Results
A total of 177 physicians (102 PCPs and 75 specialists) enrolled 2009 patients; Ontario contributed more than any other province with the top 4 being Ontario, BC, Quebec, and Alberta. The number of patients enrolled by specialists and PCPs was equal.
Patients enrolled by specialists were slightly older, more frequently female and Caucasian (77% vs. 65%, p=0.0001) and with other differences in clinical characteristics summarized in Table 1. Specialists had less patients on statin therapy and bile acid sequestrants but more patients on aspirin and other antiplatelet therapies as well as beta blockers (Table 1). Patients treated by specialists had slightly lower total cholesterol and triglycerides but no difference in LDL-C or non-HDL-C levels (Table 1).
At baseline and during the follow up, the specialists tended to use less statins (Figure 1) but more additional and recommended non-statin therapy (Figure 1). PCPs used more of other, non-guideline recommended lipid lowering therapies such as niacin or fibrate as compared to specialists (10% vs. 6%, p=0.007).
The mean LDL was 3.3 mmol/L at baseline (visit 1) and decreased significantly to 2.4 and 2.2 mmol/L respectively during the follow up in visits 2 and 3 (11) , there was no difference in the extent of decrease between specialists and PCPs (Figure 2). The proportion of patients achieving the CCS recommended LDL-C level of < 2.0 mmol/L (primary endpoint) increased significantly to 41.7% and 50.8% in visits 2 and 3 respectively (11)and was similar between specialists and PCPs (Figure 3).
Physician responses as to why they were not following guidelines with respect to additional therapy of ezetimibe and/or PCSK9i are summarized in Figure 4; physicians did not provide reasons for not following the guidelines for each patient. The two most frequent reasons provided were patient refusal (more common by specialists) and additional therapy not perceived to be needed. Importantly, both groups of physicians (more often PCPs than specialists) stated that additional therapy would be prescribed at the next visit. Cost, as a reason for not following the guidelines was more commonly sited by PCPs while co-morbidities, patient intolerance, or social constraint was more frequently cited by specialists (Figure 4).

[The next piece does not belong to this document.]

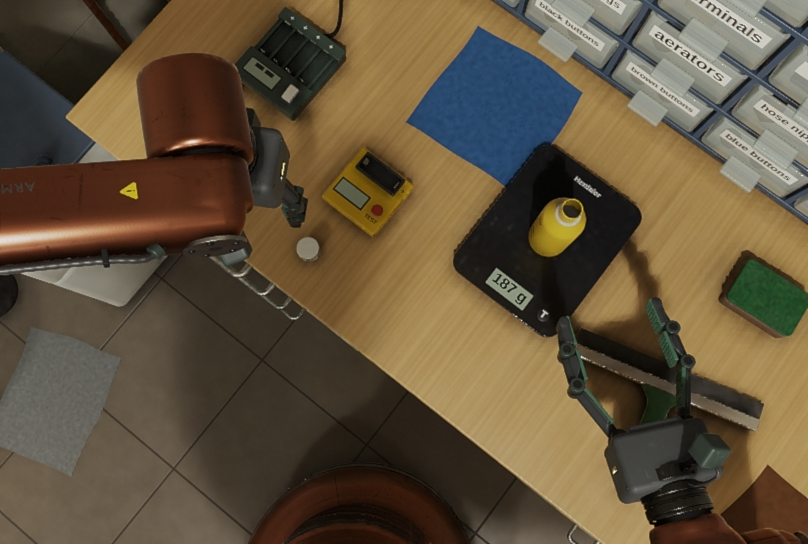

Multivariable analysis identified female gender, history of FH and chronic kidney disease as being associated with a lower likelihood of achieving recommended LDL-C level while age, coronary artery disease and diabetes as being predictors of achieving the recommended level. Care by a specialist vs. PCP was not significantly associated with achieving the recommended LDL-C level (1.02 [95% CI: 0.87-1.20] p=0.80). The use of any recommended lipid lowering therapy was the strongest indicator of achieving LDL-C < 2.0 mmol/L with the odds ration and 95% CI for statin 3.10 (2.54-3.78, p <.0001), ezetimibe 1.71 (1.46-2.01, p <.0001) and PCSK9i 17.21 (13.69-21.63, p <.0001).